この詩の作者は、アメリカ人女性のノーマ・コーネット・マレックさんです。彼女は、亡くなったご自身のお子さんを偲んで、この詩を書き上げました。その深い愛情と後悔、そして「もし、あの時こうしていれば」という切ない思いが、読む者の心に強く響きます。
あなたが眠りにつくのを見るのが最後だとわかっていたら
わたしはもっとちゃんとカバーをかけて 神様にその魂を守ってくださるように祈っただろう
あなたがドアを出ていくのを見るのが最後だとわかっていたら
わたしはあなたを抱きしめてキスをして そしてまたもう一度呼び寄せて抱きしめただろう
あなたが喜びに満ちた声をあげるのを聞くのが 最後だとわかっていたら
わたしはその一部始終をビデオにとって 毎日繰り返し見ただろう
あなたは言わなくても分かってくれていたかもしれないけど 最後だとわかっていたら
一言だけでもいい… 「あなたを愛している」とわたしは伝えただろう
たしかにいつも明日はやってくる
でも、もしそれがわたしの勘違いで今日で全てが終わるのだとしたら
わたしは今日どんなにあなたを愛しているか伝えたい
そしてわたしたちは忘れないようにしたい
若い人にも年老いた人にも 明日は誰にも約束されていないのだということを
愛する人を抱きしめられるのは 今日が最後になるかもしれないことを
「ごめんね」や「許してね」や「ありがとう」や「気にしないで」を伝える時を持とう
そうすればもし明日が来ないとしても あなたは今日後悔しないだろうから
この詩は、私たちに「今日」という時間の尊さを教えてくれます。私たちは往々にして、明日が来ることを当然のように思ってしまいます。しかし、明日が来ない可能性もゼロではありません。もしそうであったなら、私たちは今日、どれほどの後悔を抱くでしょうか。
「忙しいから」「また今度でいいか」という理由で、大切な人への感謝や愛情を伝えること、ささやかな願いを叶えることを後回しにしてしまうことがあります。しかし、それがもし「最後」になってしまったら?その後悔は、計り知れないほど大きなものになるでしょう。
だからこそ、今日、この瞬間を大切にすること。目の前にいる大切な人をしっかりと抱きしめ、心からの愛情と感謝を伝えること。「ごめんね」「許してね」「ありがとう」「気にしないで」といった、素直な気持ちを伝えること。これらが、もし明日が来なかったとしても、私たちが後悔しないための唯一の方法なのかもしれません。
私自身、大好きだった祖父母を自宅で看取った経験があります。その時は、祖父母の「最後」が近いことを分かっていました。看取りの覚悟はしていましたが、それでもやはり「もっとこうしてあげたかった」「もっと何かできたはずだ」という後悔が、私の心には残りました。

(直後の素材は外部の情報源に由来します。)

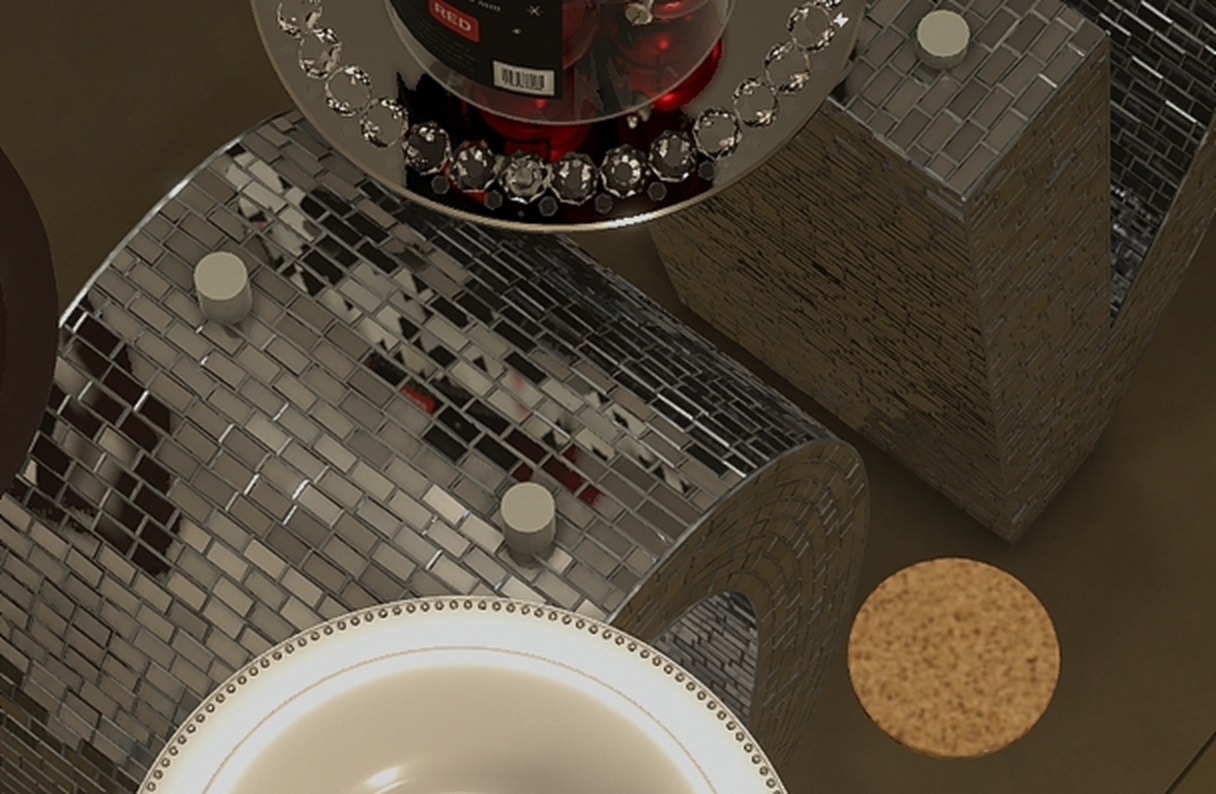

介護の現場に身を置く皆さんの中にも、似たような経験を持つ方がいらっしゃるのではないでしょうか。一生懸命に介護に尽くしてきたご家族の皆さんの中には、未だにその「後悔」が心に残り、苦しんでおられる方もいらっしゃいます。
私自身の経験からも言えることですが、大切な人を想い、愛情を込めて介護すればするほど、後悔は大きくなってしまうものだと感じています。それは、「もっとできたはず」という気持ちが、その愛情の深さゆえに生まれてくるからです。

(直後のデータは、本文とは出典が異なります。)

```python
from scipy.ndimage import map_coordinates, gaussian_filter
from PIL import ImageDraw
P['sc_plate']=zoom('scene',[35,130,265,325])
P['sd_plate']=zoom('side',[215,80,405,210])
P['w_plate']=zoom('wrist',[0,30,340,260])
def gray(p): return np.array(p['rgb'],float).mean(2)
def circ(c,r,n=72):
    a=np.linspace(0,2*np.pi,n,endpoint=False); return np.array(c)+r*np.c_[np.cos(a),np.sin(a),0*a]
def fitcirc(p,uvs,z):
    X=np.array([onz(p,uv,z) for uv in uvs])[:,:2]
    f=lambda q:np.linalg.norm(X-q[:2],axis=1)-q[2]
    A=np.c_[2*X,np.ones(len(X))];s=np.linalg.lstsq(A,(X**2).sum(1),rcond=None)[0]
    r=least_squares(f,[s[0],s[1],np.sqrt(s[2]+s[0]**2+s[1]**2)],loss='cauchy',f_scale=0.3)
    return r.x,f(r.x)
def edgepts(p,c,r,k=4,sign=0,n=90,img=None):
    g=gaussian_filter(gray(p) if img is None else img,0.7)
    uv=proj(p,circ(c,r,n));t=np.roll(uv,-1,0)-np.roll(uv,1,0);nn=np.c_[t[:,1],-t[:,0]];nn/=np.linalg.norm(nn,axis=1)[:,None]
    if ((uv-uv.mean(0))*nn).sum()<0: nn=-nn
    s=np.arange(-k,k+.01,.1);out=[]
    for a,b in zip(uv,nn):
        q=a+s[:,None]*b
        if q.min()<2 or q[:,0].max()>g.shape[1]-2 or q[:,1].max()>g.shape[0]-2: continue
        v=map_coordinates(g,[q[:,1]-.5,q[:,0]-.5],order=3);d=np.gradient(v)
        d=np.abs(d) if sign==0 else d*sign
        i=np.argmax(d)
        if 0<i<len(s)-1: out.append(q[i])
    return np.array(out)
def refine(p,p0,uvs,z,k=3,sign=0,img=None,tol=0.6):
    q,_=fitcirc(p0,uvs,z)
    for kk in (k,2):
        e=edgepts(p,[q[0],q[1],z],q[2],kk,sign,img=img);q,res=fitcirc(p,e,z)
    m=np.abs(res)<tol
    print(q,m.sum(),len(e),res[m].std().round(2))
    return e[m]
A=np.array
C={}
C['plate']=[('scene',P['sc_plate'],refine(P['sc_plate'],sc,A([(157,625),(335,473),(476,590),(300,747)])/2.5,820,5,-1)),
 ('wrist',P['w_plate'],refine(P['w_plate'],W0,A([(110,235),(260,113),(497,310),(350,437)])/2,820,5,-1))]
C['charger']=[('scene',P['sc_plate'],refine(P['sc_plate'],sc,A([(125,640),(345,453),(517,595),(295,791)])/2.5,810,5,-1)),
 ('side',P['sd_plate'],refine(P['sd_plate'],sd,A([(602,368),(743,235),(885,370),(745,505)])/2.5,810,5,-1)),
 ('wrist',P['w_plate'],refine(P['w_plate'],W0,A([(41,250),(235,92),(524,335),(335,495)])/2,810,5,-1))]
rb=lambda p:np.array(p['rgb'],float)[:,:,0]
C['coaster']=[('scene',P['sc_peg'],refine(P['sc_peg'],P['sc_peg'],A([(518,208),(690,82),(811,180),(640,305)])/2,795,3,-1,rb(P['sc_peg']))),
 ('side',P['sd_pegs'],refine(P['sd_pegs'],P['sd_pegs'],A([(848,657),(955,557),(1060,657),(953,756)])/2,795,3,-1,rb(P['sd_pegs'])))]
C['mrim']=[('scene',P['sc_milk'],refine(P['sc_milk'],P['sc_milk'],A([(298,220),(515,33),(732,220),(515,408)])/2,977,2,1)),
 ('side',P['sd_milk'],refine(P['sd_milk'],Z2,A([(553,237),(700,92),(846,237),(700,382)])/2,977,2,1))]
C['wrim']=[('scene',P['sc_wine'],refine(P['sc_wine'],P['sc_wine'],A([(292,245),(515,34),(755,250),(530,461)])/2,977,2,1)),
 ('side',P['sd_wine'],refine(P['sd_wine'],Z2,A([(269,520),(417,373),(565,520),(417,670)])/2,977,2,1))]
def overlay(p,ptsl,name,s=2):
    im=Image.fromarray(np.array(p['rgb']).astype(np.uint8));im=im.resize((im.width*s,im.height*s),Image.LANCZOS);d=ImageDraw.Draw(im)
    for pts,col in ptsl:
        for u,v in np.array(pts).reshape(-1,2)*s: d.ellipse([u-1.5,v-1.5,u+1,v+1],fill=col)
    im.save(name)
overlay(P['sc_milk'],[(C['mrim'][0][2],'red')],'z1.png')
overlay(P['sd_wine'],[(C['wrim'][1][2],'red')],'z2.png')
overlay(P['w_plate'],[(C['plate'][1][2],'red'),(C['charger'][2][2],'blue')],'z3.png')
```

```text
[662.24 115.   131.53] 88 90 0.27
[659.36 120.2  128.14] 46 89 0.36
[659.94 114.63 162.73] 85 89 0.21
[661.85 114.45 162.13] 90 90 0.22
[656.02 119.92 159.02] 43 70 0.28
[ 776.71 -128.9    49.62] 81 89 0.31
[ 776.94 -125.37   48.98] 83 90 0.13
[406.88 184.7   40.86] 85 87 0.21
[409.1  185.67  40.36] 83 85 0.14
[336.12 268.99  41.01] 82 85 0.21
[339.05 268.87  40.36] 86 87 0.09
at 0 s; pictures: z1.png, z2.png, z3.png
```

しかし、そんな風に自分を責めてしまう時には、どうか自分を許してあげてください。「よくやったよ」「きちんと愛情を込めたじゃないか」と、自分自身に語りかけてあげてください。介護には、多かれ少なかれ後悔がつきものなのです。
どんなに最善を尽くしても、完璧な介護というのは難しいものです。人間の感情は複雑で、時間が限られている中で、すべての思いを形にすることはできません。だからこそ、「ある程度は仕方のないことだ」と割り切ることも大切です。
後悔は、決して悪いことばかりではありません。それは、私たちがどれだけその人を大切に思っていたか、どれだけ愛情を注いでいたかの証でもあります。忘れられないほどの思いを込めたからこそ、今でも心に残る後悔があるのです。
大切なのは、その後悔に囚われすぎず、「今」を大切に生きることです。過去を振り返り、「あの時こうしていれば」と嘆くのではなく、今できることを精一杯行うことに意識を向けましょう。
最後に、なかなか後悔が消えない、という方へのメッセージです。
大切な人は目の前にいなくても、たとえもうこの世にいなくても、その人の笑った顔を思い浮かべて「ありがとう」と心の中で伝えることで、心が繋がったような気持ちになることがあります。そして、そうすることで、不思議と心が軽くなり、スッキリと眠れるようになるものです。
私自身、亡くなった祖母と、そうやって心を通わせています。これは本当に効果があると感じているので、信じられないかもしれませんが、ぜひ一度試してみてください。
きっと、あなたの心にも変化が訪れるはずです。